You fill up my senses
Like a night in the forest
Like the mountains in springtime
Like a walk in the rain
Like a storm in the desert
Like a sleepy blue ocean
You fill up my senses
Come fill me again
Come let me love you
Let me give my life to you
Let me drown in your laughter
Let me die in your arms
Let me lay down beside you
Let me always be with you
Come let me love you
Come love me again
Let me give my life to you
Come let me love you
Come love me again
You fill up my senses
Like a night in the forest
Like the mountains in springtime
Like a walk in the rain
Like a storm in the desert
Like a sleepy blue ocean
You fill up my senses
Come fill me again

by John Denver

Saturday, April 22, 2006

City of Dreams

What do I have to offer?

http://www.nytimes.com/specials/chinarises/intro/index.html

What are people's dreams?

Sex and the City

Why does a person still sleep with someone she knows she can't marry? Is it an addiction too hard to shake? Is it a hope that the person will magically become marriageable material? Is it an inability to be alone for a day? Maybe addiction causes denial of character flaws and blindness to bad treatment.

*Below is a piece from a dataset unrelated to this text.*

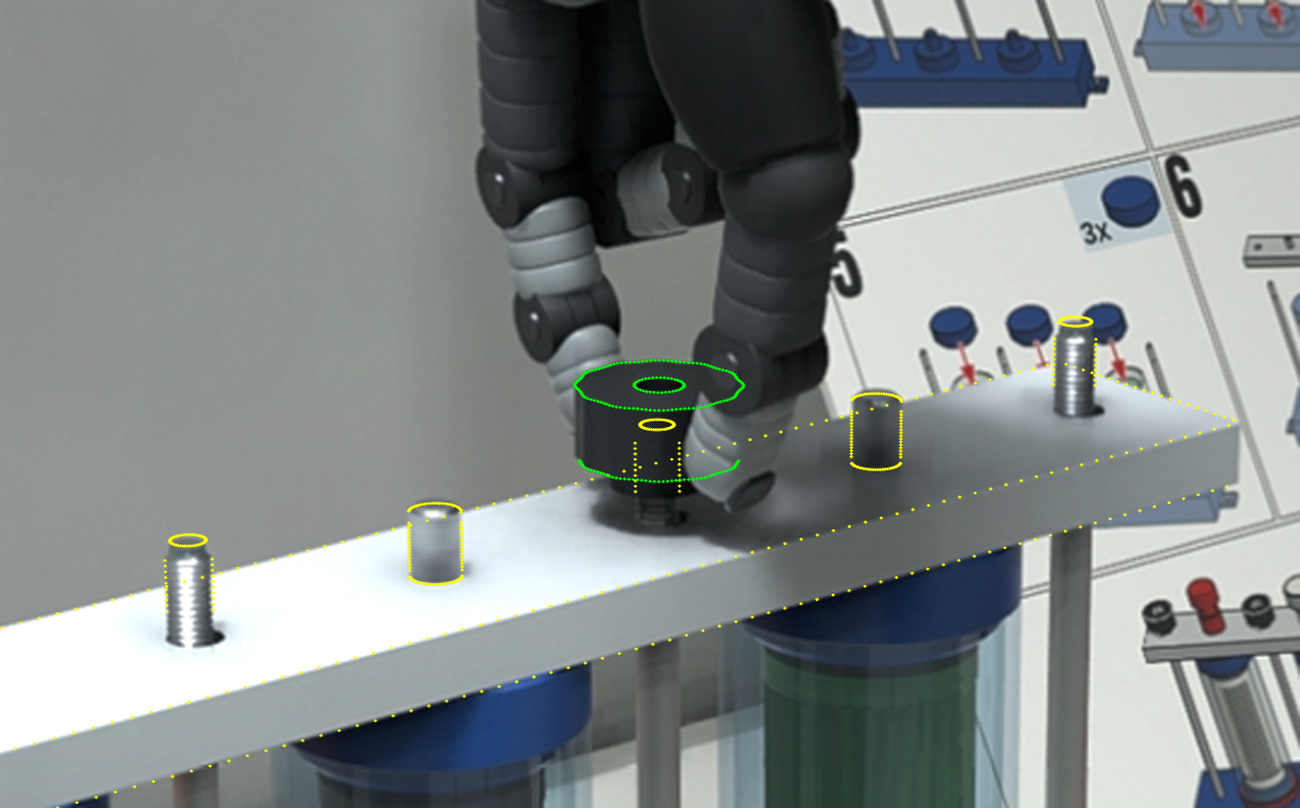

Of all the choices. Seeing this, rather than be with someone non-marriageable, I'd rather, in descending order:

Be with someone marriageable who loves me.
Not be with someone marriageable who loves me.
Not be with someone non-marriageable who does not love me.

Or, just be. Single. No ranking in the descending order of being.

It's better to not be able to be with someone you love, than to be with someone who sucks. Maybe it's just the sight of middle-aged little boys that annoys me.

Note that to be "non-marriageable", a person must have major character flaws, causing anyone who cares about the person involved to be unable to allow the person to marry him or her.

Monday, April 17, 2006

Easter

For how long do people pass in and out of your life. The newspaper just reminded me that yesterday was Easter Sunday. It's been ten years since freshman year when our frosh dormmate passed away on Easter Sunday. This always makes me think of the passage of time.

How many people from college days are still in my life today? How many people from today will still be in my life at some point later?

Saturday, April 15, 2006

Blues

I just watched the first six episodes of Sex in the City.

A man's intelligence really is inversely proportional to the size of his hands. Granted there's some genetics involved, I don't think it's actually because of the amount of manual labor one does, but of how one does it. Ie. intelligently or in a brute way that makes one's hands humongous.

I went blues dancing last Friday. The afterthought was disappointing. The more I thought about it the less it seemed to be blues dancing. It was entirely different from the real blues lesson I had down in Sunnyvale. The clincher that "blues dancing is anything you want it to be" by the love-fest woman. Is that what she says of tango too? If anything were anything one wanted it to be, why would it even have a name, specifically... blues? Do you really experience freedom?

Not all people need to dance ultra close to complete strangers and dance blues "because they want to be close to someone." Do you really experience closeness? Frankly, that's sad. It's fake. And that's it, it felt like an evening of fake blues. Dance close to someone you know and love. Or dance to make a beautiful dance.